Yapılan açıklamada, ABD'nin Venezuela'da 'rejim değişikliğini' hedefleyen klasik planlar yürütmekle suçlandığı belirtilerek, Venezuela hükümetinin bu tür iftiralara yanıt vermek zorunda kalmasının gereksiz bir zaman kaybına yol açtığı kaydedildi.
Açıklamada Venezuela halkının birliğine vurgu yapılarak şu ifadelere yer verildi:
"ABD'nin önceki saldırıları gibi bu girişim de başarısız olacaktır. Devlet Başkanı Nicolas Maduro hükümeti, ABD Başkanı Donald Trump yönetimini bu yanlış ve saldırgan politikadan vazgeçmeye çağırmaktadır. ABD'nin yürüttüğü tehdit ve baskı politikaları, Amerikan halkı tarafından bile desteklenmemektedir. Bu politikalar, Karayip ülkelerinin gelişimini olumsuz etkilediği gibi uyuşturucu kaçakçılığıyla gerçek anlamda mücadeleye de hiçbir katkı sağlamamaktadır."
Amerika Birleşik Devletleri Uyuşturucuyla Mücadele Dairesi'nden yapılan açıklamada ise şu görsel kullanıldı.
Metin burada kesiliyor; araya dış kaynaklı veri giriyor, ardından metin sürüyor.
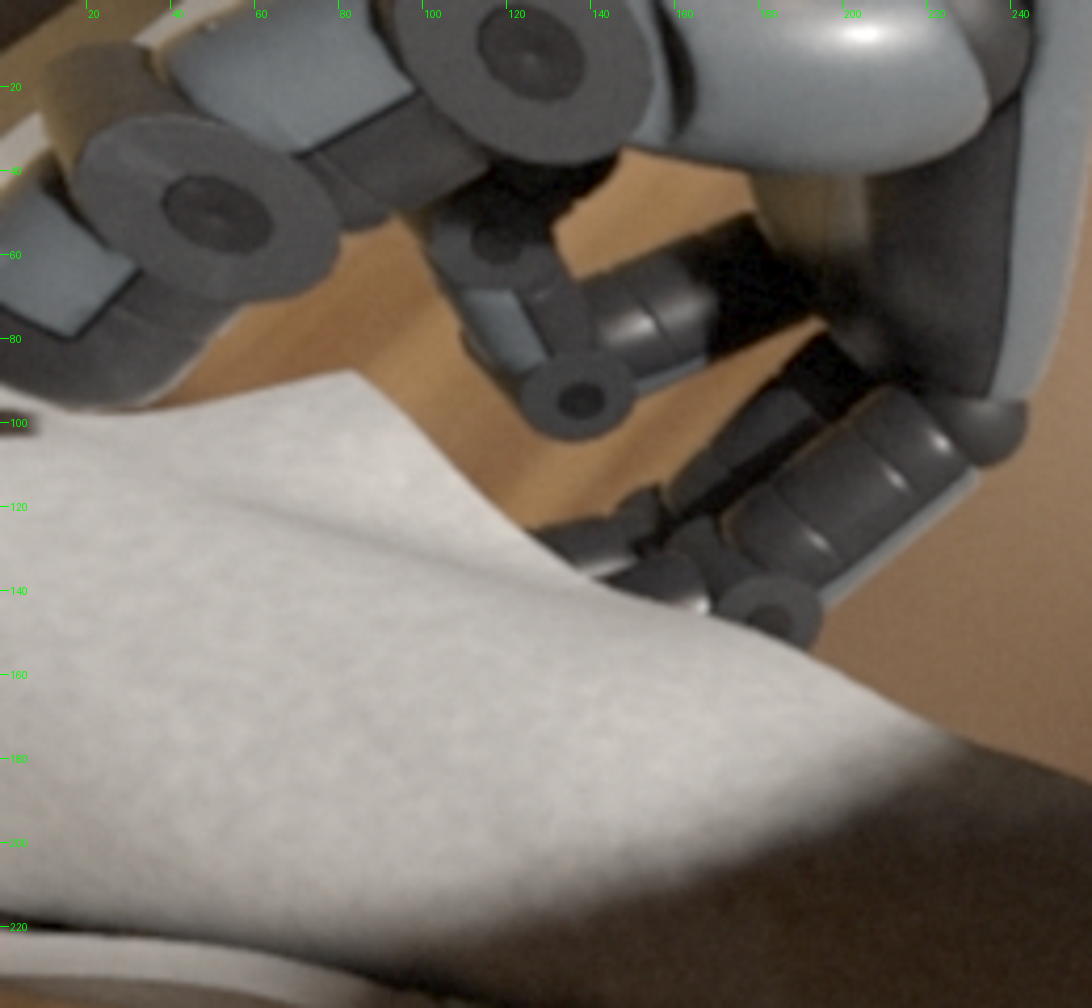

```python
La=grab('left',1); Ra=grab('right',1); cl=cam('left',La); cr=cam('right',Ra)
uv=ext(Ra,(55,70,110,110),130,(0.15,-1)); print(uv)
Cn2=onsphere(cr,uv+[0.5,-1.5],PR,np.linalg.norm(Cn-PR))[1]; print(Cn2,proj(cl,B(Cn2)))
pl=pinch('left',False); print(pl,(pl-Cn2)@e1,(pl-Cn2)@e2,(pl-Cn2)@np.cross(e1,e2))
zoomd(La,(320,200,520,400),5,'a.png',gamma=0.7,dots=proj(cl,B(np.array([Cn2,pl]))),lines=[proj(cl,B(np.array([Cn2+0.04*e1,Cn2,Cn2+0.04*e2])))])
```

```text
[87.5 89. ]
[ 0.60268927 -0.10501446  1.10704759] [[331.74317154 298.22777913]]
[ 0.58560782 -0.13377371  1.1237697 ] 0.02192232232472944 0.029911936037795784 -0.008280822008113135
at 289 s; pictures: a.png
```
Trump liderliğindeki ABD yönetimi, daha önce Maduro'nun başına koyduğu ödülü 50 milyon dolara çıkartmıştı.
ABD Başkanı Donald Trump, daha önce imzaladığı kararname kapsamında Latin Amerika kökenli uyuşturucu kartelleriyle yerinde mücadele gerekçesiyle ordunun daha fazla ve etkin kullanılması talimatını vermişti.
ABD, bu bağlamda ağustos sonlarında Venezuela açıklarına denizaltı ile savaş gemilerinden oluşan deniz gücü göndermiş, ABD Savunma Bakanı Pete Hegseth de ABD ordusunun Venezuela'da rejim değişikliği dahil operasyonlara hazır olduğunu söylemişti.
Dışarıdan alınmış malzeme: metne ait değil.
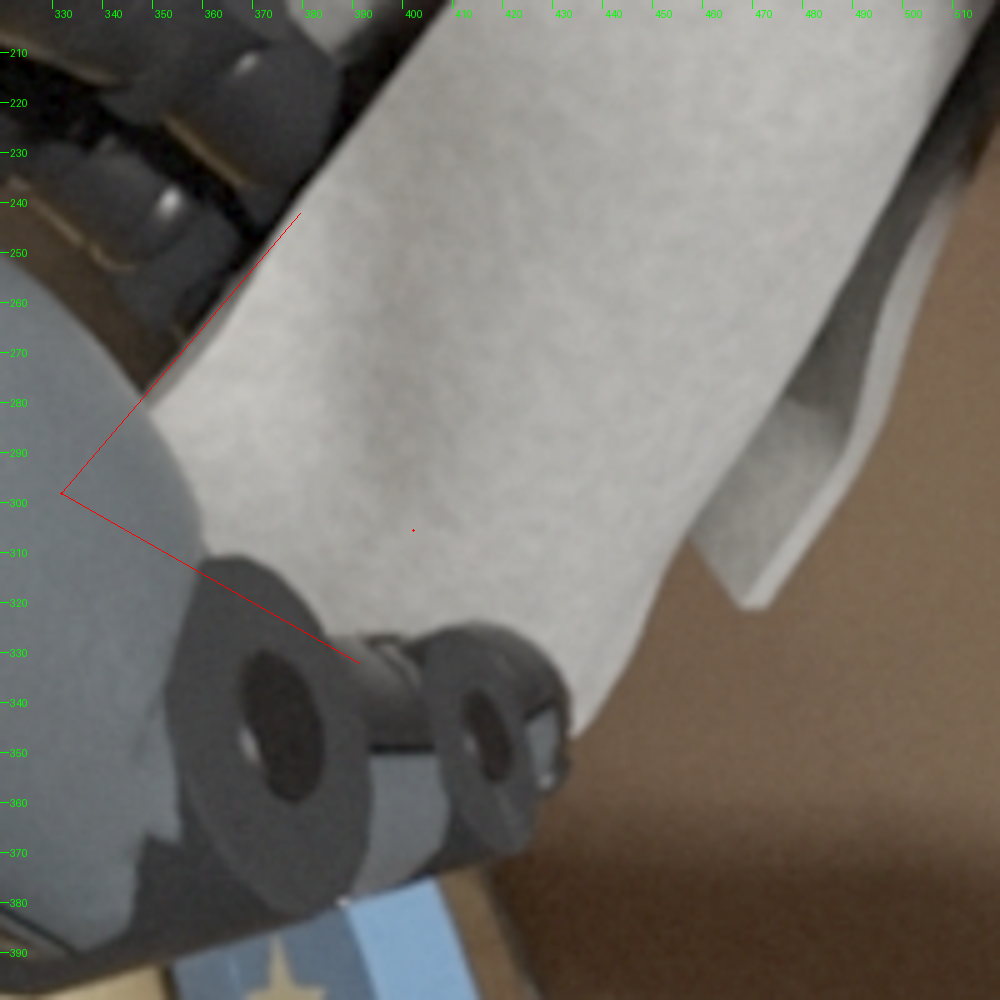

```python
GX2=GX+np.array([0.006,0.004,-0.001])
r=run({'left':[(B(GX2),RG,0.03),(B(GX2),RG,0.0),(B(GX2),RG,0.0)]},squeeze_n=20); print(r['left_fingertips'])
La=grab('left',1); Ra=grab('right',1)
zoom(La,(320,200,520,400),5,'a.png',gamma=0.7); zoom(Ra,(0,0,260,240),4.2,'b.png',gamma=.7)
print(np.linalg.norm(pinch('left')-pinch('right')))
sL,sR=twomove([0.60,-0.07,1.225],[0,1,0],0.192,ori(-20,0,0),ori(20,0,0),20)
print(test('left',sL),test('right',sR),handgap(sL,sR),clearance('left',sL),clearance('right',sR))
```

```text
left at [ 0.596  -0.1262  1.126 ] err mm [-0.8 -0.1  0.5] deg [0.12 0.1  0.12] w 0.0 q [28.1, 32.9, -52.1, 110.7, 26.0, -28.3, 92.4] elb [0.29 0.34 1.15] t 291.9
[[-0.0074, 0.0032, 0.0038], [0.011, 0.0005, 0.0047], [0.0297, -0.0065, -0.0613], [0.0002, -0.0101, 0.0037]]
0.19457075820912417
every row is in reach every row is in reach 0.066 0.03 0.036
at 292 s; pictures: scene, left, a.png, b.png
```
Venezuela Devlet Başkanı Maduro da buna karşılık ülkede 4,5 milyon milis gücünü seferber ettiğini ve herhangi bir saldırıyı püskürtmeye hazır olduğunu açıklamıştı.
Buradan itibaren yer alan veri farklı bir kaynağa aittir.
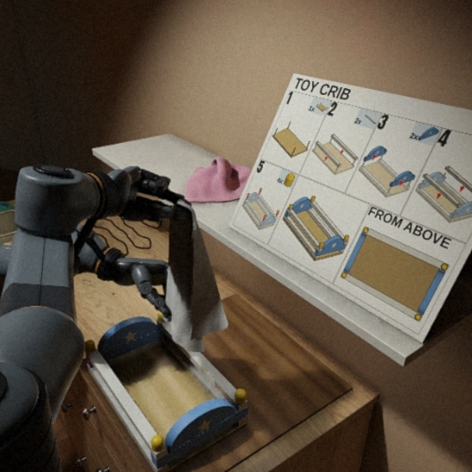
ABD'nin Venezuela açıklarında bazı tekneleri uyuşturucu kaçakçılığı gerekçesiyle hedef almaya devam etmesi hem Venezuela yönetimi hem de uluslararası kamuoyunda eleştirilere neden olmuş, saldırıların "uluslararası hukuka aykırı olduğu" savunulmuştu.
ABD'nin, "uyuşturucu kaçakçılığıyla mücadele" gerekçesiyle gönderdiği dünyanın en büyük uçak gemisi USS Gerald R. Ford ve saldırı grubunun, Latin Amerika bölgesine ulaştığı belirtilmişti.